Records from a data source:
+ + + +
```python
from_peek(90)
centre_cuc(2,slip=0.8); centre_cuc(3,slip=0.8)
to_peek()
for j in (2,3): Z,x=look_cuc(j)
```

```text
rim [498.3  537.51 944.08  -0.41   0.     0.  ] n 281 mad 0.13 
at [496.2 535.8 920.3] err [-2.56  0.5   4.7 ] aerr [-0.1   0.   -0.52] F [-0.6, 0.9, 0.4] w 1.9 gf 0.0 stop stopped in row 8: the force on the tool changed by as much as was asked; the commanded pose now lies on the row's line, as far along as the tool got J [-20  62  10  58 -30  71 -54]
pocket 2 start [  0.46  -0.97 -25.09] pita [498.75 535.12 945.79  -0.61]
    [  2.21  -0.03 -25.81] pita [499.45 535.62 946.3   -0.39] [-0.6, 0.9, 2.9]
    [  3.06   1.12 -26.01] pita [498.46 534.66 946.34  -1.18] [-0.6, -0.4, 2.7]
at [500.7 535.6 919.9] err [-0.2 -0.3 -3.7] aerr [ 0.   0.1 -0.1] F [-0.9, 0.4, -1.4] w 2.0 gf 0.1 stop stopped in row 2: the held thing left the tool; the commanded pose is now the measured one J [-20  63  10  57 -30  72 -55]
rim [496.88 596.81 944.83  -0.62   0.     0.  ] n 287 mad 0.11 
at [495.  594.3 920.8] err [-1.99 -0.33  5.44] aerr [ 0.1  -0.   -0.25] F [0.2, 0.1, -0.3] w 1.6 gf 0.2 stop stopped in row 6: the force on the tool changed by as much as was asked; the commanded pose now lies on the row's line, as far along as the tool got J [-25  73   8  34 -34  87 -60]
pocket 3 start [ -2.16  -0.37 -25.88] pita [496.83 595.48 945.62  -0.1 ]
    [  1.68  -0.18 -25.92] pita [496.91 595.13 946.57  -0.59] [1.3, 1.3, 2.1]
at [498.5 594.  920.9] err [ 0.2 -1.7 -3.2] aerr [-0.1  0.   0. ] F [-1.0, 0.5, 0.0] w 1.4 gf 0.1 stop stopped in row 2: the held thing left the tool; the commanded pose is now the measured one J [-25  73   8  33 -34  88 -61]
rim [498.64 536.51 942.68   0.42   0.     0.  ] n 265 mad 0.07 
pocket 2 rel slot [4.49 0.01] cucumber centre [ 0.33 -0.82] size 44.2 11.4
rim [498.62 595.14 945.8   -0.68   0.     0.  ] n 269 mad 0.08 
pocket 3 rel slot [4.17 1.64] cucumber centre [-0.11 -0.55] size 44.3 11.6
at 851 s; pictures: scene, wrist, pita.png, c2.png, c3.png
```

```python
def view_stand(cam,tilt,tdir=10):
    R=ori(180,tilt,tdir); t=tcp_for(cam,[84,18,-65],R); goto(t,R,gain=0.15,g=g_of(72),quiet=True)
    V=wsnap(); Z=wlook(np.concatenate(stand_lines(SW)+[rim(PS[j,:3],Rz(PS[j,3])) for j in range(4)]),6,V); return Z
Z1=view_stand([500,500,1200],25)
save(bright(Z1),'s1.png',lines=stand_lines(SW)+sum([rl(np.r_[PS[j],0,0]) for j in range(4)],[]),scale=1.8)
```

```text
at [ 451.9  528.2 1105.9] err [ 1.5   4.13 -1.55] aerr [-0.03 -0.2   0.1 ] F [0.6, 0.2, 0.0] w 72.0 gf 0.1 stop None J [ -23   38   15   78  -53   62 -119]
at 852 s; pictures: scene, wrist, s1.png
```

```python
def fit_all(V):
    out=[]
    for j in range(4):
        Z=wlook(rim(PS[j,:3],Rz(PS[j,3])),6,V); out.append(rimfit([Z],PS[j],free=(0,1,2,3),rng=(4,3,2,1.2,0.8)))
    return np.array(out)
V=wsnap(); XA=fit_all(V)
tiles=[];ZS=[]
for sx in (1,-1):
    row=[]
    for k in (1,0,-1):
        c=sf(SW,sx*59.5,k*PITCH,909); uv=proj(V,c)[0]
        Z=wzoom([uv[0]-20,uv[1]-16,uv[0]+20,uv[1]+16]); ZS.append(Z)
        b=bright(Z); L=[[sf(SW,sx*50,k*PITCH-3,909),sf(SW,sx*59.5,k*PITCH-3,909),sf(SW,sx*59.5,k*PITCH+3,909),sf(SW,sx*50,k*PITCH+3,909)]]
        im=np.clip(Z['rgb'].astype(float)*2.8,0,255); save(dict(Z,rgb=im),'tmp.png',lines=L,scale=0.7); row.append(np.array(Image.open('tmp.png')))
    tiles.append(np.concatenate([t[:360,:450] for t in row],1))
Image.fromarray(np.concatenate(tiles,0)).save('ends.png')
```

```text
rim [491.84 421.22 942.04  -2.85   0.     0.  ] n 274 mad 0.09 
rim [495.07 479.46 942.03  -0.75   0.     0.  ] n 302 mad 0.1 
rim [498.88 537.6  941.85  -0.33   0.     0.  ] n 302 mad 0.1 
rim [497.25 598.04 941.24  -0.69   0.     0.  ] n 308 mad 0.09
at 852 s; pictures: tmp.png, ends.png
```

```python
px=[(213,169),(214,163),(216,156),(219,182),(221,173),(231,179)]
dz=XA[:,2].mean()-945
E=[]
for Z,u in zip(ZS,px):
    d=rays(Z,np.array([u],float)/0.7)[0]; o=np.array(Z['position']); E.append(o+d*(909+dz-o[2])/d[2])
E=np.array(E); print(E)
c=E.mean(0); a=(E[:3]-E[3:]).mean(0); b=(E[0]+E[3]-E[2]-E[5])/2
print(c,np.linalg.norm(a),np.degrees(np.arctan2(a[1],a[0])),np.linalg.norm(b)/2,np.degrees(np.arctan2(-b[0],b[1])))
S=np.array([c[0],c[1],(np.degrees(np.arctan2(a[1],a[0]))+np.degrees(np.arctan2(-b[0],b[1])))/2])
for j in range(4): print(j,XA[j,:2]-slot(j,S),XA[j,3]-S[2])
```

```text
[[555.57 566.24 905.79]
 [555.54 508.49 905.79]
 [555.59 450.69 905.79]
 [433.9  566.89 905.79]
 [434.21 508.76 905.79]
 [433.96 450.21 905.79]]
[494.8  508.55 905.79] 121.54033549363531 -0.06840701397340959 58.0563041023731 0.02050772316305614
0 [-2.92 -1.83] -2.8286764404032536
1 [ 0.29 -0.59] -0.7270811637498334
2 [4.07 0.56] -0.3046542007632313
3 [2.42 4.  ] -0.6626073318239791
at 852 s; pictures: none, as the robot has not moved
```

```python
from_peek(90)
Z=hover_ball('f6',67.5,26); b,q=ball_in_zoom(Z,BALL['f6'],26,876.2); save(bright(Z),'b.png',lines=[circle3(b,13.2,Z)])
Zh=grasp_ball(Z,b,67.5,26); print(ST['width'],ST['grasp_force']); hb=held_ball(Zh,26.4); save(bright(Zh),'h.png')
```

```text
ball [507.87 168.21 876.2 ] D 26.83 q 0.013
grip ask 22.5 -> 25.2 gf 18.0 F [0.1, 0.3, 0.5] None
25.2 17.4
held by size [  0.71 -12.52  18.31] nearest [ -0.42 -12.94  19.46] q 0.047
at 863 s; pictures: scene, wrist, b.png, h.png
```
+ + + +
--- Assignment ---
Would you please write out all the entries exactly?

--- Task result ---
```python
from_peek(90)
centre_cuc(2,slip=0.8); centre_cuc(3,slip=0.8)
to_peek()
for j in (2,3): Z,x=look_cuc(j)
```

```text
rim [498.3  537.51 944.08  -0.41   0.     0.  ] n 281 mad 0.13 
at [496.2 535.8 920.3] err [-2.56  0.5   4.7 ] aerr [-0.1   0.   -0.52] F [-0.6, 0.9, 0.4] w 1.9 gf 0.0 stop stopped in row 8: the force on the tool changed by as much as was asked; the commanded pose now lies on the row's line, as far along as the tool got J [-20  62  10  58 -30  71 -54]
pocket 2 start [  0.46  -0.97 -25.09] pita [498.75 535.12 945.79  -0.61]
    [  2.21  -0.03 -25.81] pita [499.45 535.62 946.3   -0.39] [-0.6, 0.9, 2.9]
    [  3.06   1.12 -26.01] pita [498.46 534.66 946.34  -1.18] [-0.6, -0.4, 2.7]
at [500.7 535.6 919.9] err [-0.2 -0.3 -3.7] aerr [ 0.   0.1 -0.1] F [-0.9, 0.4, -1.4] w 2.0 gf 0.1 stop stopped in row 2: the held thing left the tool; the commanded pose is now the measured one J [-20  63  10  57 -30  72 -55]
rim [496.88 596.81 944.83  -0.62   0.     0.  ] n 287 mad 0.11 
at [495.  594.3 920.8] err [-1.99 -0.33  5.44] aerr [ 0.1  -0.   -0.25] F [0.2, 0.1, -0.3] w 1.6 gf 0.2 stop stopped in row 6: the force on the tool changed by as much as was asked; the commanded pose now lies on the row's line, as far along as the tool got J [-25  73   8  34 -34  87 -60]
pocket 3 start [ -2.16  -0.37 -25.88] pita [496.83 595.48 945.62  -0.1 ]
    [  1.68  -0.18 -25.92] pita [496.91 595.13 946.57  -0.59] [1.3, 1.3, 2.1]
at [498.5 594.  920.9] err [ 0.2 -1.7 -3.2] aerr [-0.1  0.   0. ] F [-1.0, 0.5, 0.0] w 1.4 gf 0.1 stop stopped in row 2: the held thing left the tool; the commanded pose is now the measured one J [-25  73   8  33 -34  88 -61]
rim [498.64 536.51 942.68   0.42   0.     0.  ] n 265 mad 0.07 
pocket 2 rel slot [4.49 0.01] cucumber centre [ 0.33 -0.82] size 44.2 11.4
rim [498.62 595.14 945.8   -0.68   0.     0.  ] n 269 mad 0.08 
pocket 3 rel slot [4.17 1.64] cucumber centre [-0.11 -0.55] size 44.3 11.6
at 851 s; pictures: scene, wrist, pita.png, c2.png, c3.png
```

```python
def view_stand(cam,tilt,tdir=10):
    R=ori(180,tilt,tdir); t=tcp_for(cam,[84,18,-65],R); goto(t,R,gain=0.15,g=g_of(72),quiet=True)
    V=wsnap(); Z=wlook(np.concatenate(stand_lines(SW)+[rim(PS[j,:3],Rz(PS[j,3])) for j in range(4)]),6,V); return Z
Z1=view_stand([500,500,1200],25)
save(bright(Z1),'s1.png',lines=stand_lines(SW)+sum([rl(np.r_[PS[j],0,0]) for j in range(4)],[]),scale=1.8)
```

```text
at [ 451.9  528.2 1105.9] err [ 1.5   4.13 -1.55] aerr [-0.03 -0.2   0.1 ] F [0.6, 0.2, 0.0] w 72.0 gf 0.1 stop None J [ -23   38   15   78  -53   62 -119]
at 852 s; pictures: scene, wrist, s1.png
```

```python
def fit_all(V):
    out=[]
    for j in range(4):
        Z=wlook(rim(PS[j,:3],Rz(PS[j,3])),6,V); out.append(rimfit([Z],PS[j],free=(0,1,2,3),rng=(4,3,2,1.2,0.8)))
    return np.array(out)
V=wsnap(); XA=fit_all(V)
tiles=[];ZS=[]
for sx in (1,-1):
    row=[]
    for k in (1,0,-1):
        c=sf(SW,sx*59.5,k*PITCH,909); uv=proj(V,c)[0]
        Z=wzoom([uv[0]-20,uv[1]-16,uv[0]+20,uv[1]+16]); ZS.append(Z)
        b=bright(Z); L=[[sf(SW,sx*50,k*PITCH-3,909),sf(SW,sx*59.5,k*PITCH-3,909),sf(SW,sx*59.5,k*PITCH+3,909),sf(SW,sx*50,k*PITCH+3,909)]]
        im=np.clip(Z['rgb'].astype(float)*2.8,0,255); save(dict(Z,rgb=im),'tmp.png',lines=L,scale=0.7); row.append(np.array(Image.open('tmp.png')))
    tiles.append(np.concatenate([t[:360,:450] for t in row],1))
Image.fromarray(np.concatenate(tiles,0)).save('ends.png')
```

```text
rim [491.84 421.22 942.04  -2.85   0.     0.  ] n 274 mad 0.09 
rim [495.07 479.46 942.03  -0.75   0.     0.  ] n 302 mad 0.1 
rim [498.88 537.6  941.85  -0.33   0.     0.  ] n 302 mad 0.1 
rim [497.25 598.04 941.24  -0.69   0.     0.  ] n 308 mad 0.09
at 852 s; pictures: tmp.png, ends.png
```

```python
px=[(213,169),(214,163),(216,156),(219,182),(221,173),(231,179)]
dz=XA[:,2].mean()-945
E=[]
for Z,u in zip(ZS,px):
    d=rays(Z,np.array([u],float)/0.7)[0]; o=np.array(Z['position']); E.append(o+d*(909+dz-o[2])/d[2])
E=np.array(E); print(E)
c=E.mean(0); a=(E[:3]-E[3:]).mean(0); b=(E[0]+E[3]-E[2]-E[5])/2
print(c,np.linalg.norm(a),np.degrees(np.arctan2(a[1],a[0])),np.linalg.norm(b)/2,np.degrees(np.arctan2(-b[0],b[1])))
S=np.array([c[0],c[1],(np.degrees(np.arctan2(a[1],a[0]))+np.degrees(np.arctan2(-b[0],b[1])))/2])
for j in range(4): print(j,XA[j,:2]-slot(j,S),XA[j,3]-S[2])
```

```text
[[555.57 566.24 905.79]
 [555.54 508.49 905.79]
 [555.59 450.69 905.79]
 [433.9  566.89 905.79]
 [434.21 508.76 905.79]
 [433.96 450.21 905.79]]
[494.8  508.55 905.79] 121.54033549363531 -0.06840701397340959 58.0563041023731 0.02050772316305614
0 [-2.92 -1.83] -2.8286764404032536
1 [ 0.29 -0.59] -0.7270811637498334
2 [4.07 0.56] -0.3046542007632313
3 [2.42 4.  ] -0.6626073318239791
at 852 s; pictures: none, as the robot has not moved
```

```python
from_peek(90)
Z=hover_ball('f6',67.5,26); b,q=ball_in_zoom(Z,BALL['f6'],26,876.2); save(bright(Z),'b.png',lines=[circle3(b,13.2,Z)])
Zh=grasp_ball(Z,b,67.5,26); print(ST['width'],ST['grasp_force']); hb=held_ball(Zh,26.4); save(bright(Zh),'h.png')
```

```text
ball [507.87 168.21 876.2 ] D 26.83 q 0.013
grip ask 22.5 -> 25.2 gf 18.0 F [0.1, 0.3, 0.5] None
25.2 17.4
held by size [  0.71 -12.52  18.31] nearest [ -0.42 -12.94  19.46] q 0.047
at 863 s; pictures: scene, wrist, b.png, h.png
```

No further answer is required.